Friday, March 25, 2011

To be Old: Ungrateful/Grateful



You know what I found out today: I am super ungrateful. I knew this, but I knew it was real when I almost let ill-will and yesterday's bad day taint a really good thing that happened today.  And even though my mind swirls with negative thoughts (still), there is one awesome good thing that I want to hold on to, and that I declare WINNER OF THOUGHTS today:

A couple of months ago, I was sitting in the waiting area of my doctor's office, and wrote this down in my phone:

I find myself jealous of old people. Sagging skin and age-spotted hands gripping a Kindle (go figure) or a Sunkist. With movements that are a slow motion version of 20 years ago. I wonder if they sit here thinking the reverse of what I'm thinking: "what is that young girl doing here?" I know why they're here: they are old.  But what communion does a 20-something have with these men and women in their 70s, 80s, maybe even their 90's. They have begun to break down. Parts have begun to cough and sputter, and the well oiled machine, that is the body, needs tune-ups more often than in the past...and I've joined them! My eyes get a little misty at just that thought, but then I wonder: will I join them?! Will I ever get to be old? Some people are afraid of getting old. Wrinkles. Incontinence. Surely those things suck majorly...but man, I just want the chance to get there. 

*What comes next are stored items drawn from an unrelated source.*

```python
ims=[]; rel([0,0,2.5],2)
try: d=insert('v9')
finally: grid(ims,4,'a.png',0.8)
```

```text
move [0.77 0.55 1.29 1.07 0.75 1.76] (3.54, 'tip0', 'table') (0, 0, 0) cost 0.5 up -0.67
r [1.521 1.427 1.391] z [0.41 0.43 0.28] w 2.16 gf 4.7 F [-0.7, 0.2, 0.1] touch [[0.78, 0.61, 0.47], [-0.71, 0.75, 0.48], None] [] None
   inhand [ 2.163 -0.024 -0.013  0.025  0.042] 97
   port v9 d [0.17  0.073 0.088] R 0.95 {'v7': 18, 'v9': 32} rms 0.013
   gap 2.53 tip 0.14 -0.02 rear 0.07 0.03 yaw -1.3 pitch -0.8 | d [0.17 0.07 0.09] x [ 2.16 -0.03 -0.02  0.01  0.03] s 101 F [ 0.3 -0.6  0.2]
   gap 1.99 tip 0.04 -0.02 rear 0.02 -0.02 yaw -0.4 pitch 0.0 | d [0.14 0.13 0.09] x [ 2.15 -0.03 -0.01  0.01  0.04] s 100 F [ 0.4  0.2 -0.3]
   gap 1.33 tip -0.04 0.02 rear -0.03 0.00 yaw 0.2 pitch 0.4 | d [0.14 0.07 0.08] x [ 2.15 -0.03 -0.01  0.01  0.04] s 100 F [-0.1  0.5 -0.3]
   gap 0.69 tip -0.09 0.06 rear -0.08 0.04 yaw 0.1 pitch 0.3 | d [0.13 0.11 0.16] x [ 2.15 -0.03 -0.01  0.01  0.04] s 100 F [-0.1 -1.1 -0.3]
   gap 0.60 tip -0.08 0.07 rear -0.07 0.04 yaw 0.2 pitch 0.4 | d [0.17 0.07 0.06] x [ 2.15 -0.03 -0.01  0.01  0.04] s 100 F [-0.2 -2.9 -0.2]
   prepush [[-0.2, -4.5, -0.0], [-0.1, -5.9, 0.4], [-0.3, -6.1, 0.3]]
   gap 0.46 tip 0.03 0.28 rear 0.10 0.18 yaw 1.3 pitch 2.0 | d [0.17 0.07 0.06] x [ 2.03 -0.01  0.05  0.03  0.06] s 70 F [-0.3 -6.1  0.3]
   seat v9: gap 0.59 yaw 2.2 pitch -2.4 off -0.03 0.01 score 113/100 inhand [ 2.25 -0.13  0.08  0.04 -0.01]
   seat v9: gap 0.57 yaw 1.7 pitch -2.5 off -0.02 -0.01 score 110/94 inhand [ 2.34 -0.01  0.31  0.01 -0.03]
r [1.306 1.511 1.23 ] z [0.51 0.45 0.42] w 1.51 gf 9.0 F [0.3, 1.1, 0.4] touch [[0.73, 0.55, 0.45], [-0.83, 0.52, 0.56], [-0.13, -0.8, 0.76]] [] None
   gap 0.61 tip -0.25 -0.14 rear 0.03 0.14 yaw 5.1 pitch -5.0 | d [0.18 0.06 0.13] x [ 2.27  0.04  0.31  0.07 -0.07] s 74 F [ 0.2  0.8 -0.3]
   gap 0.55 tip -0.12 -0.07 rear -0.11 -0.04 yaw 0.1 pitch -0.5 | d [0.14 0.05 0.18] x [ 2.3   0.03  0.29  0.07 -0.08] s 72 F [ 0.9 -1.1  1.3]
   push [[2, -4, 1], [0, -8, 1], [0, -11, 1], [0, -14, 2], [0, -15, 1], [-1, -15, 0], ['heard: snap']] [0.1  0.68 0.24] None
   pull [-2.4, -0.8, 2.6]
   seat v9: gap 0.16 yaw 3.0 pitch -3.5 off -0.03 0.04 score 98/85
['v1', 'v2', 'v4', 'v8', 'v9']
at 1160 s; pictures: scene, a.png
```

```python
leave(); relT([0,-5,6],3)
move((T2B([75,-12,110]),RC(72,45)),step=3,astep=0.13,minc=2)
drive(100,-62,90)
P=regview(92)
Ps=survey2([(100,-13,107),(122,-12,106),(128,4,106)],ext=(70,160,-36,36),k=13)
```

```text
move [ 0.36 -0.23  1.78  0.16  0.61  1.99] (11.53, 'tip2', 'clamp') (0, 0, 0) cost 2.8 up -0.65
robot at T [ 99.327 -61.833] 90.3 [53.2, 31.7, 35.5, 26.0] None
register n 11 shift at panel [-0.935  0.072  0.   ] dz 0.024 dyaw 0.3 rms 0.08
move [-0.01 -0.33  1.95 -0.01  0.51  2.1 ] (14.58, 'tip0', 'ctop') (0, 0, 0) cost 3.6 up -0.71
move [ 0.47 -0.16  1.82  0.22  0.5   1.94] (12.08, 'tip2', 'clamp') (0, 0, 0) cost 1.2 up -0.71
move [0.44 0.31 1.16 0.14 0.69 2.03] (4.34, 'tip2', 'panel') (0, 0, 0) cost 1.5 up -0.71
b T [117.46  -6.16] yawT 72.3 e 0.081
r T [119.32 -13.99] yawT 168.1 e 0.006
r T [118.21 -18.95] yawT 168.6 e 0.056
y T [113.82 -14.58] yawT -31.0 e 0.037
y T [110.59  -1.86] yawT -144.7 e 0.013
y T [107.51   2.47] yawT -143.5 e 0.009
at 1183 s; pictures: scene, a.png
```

I almost cried reading that on my Blackberry. I really sat there, thinking these things, being the only young person in that office.I was clearly super negative that day, and subsequently felt much better, more positive, more delivered. But on that day, I felt like garbage. But then today, I had another doctor's appointment during my lunch break. And it was great! It was flat out great! At the end of the appointment, instead of the doctor ordering another round of blood tests, and instead of the doctor telling me to come back in 1 month, and instead of her giving me yet another scary diagnosis for me to go home and cry about she said:


"Everything's great! You look great! I love your haircut, by the way! So, how about you come back in say a year?" 

A YEAR?! I get to come back in a year! Like a normal person. Nothing is wrong with me. All tests clear. And for that, I am extremely thankful. Thank you Jesus. Thank you friends who supported me through the hard times. Thanks mom! Thanks everyone!